The cleanup project has become the second-largest employer in the region, behind agriculture, generating about 11,000 jobs. But locals hope that when the cleanup is done, tourism will take over as the region's new economic engine.
The jet boat roared to life at the wooden dock at Howard Amon Park in Richland and rocketed up the Columbia River toward the Hanford Reach National Monument. Seated inside, 15 tourists craned their necks over the side, the brisk morning air blowing in their faces.
The high-speed, 60-mile tour of the river extends to the heart of the monument, where radiation warning signs and shuttered nuclear reactors dot the flat landscape.
Clarence Reynolds, a contractor for the city of Walla Walla, took the boat tour on a recent Saturday morning with a group of friends to celebrate his 73rd birthday. Along the way, he spotted deer grazing along the shores, a coyote sauntering in the shadows of 300-foot bluffs, white pelicans feeding along a beach and several blue herons and white egrets soaring over the river.
Near a popular fishing spot called Ringold, the boat passed an angler who had hooked a 4-foot sturgeon, a prehistoric-looking fish that can grow up to 15 feet long in these waters.
A few minutes later, the boat's captain stopped the engines near the shore so the tourists could get a closer look at two osprey chicks squawking in a twig nest perched on an old telephone pole.

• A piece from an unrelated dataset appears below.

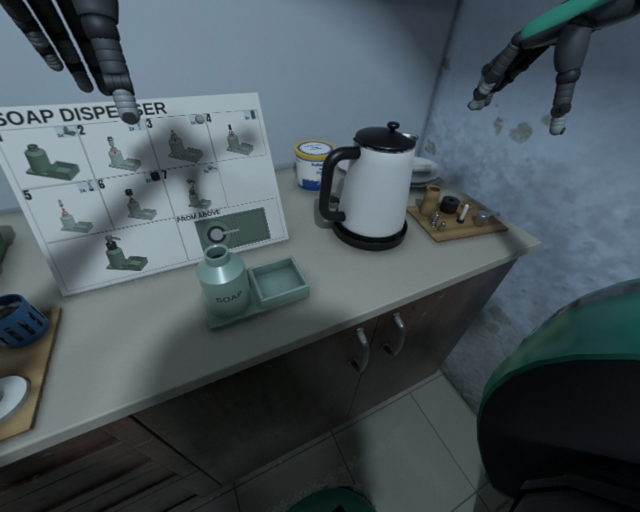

Reynolds took the tour to see the wildlife, the scenery and the historic reactors. And it didn't disappoint. "It was great," he said afterward. "Awesome."
Even more popular than the boat trips are the occasional tours of the historic B reactor offered by the Department of Energy. Visitors can see the original controls, dials and nuclear core that produced the world's first weapons-grade plutonium.
But getting a spot on the tour is mostly a matter of luck and mouse-clicking speed. When the federal agency opens online registration, the tour fills up in five or six minutes. Visitors, according to the Energy Department, are mostly history buffs and World War II veterans who want to see the reactor that helped end the war.
Even though the agency has increased the number of tours from 18 last year to 48 this year to meet the demand, all those for the rest of 2008 have been filled. If the National Park Service takes over the tours, they would be expanded significantly.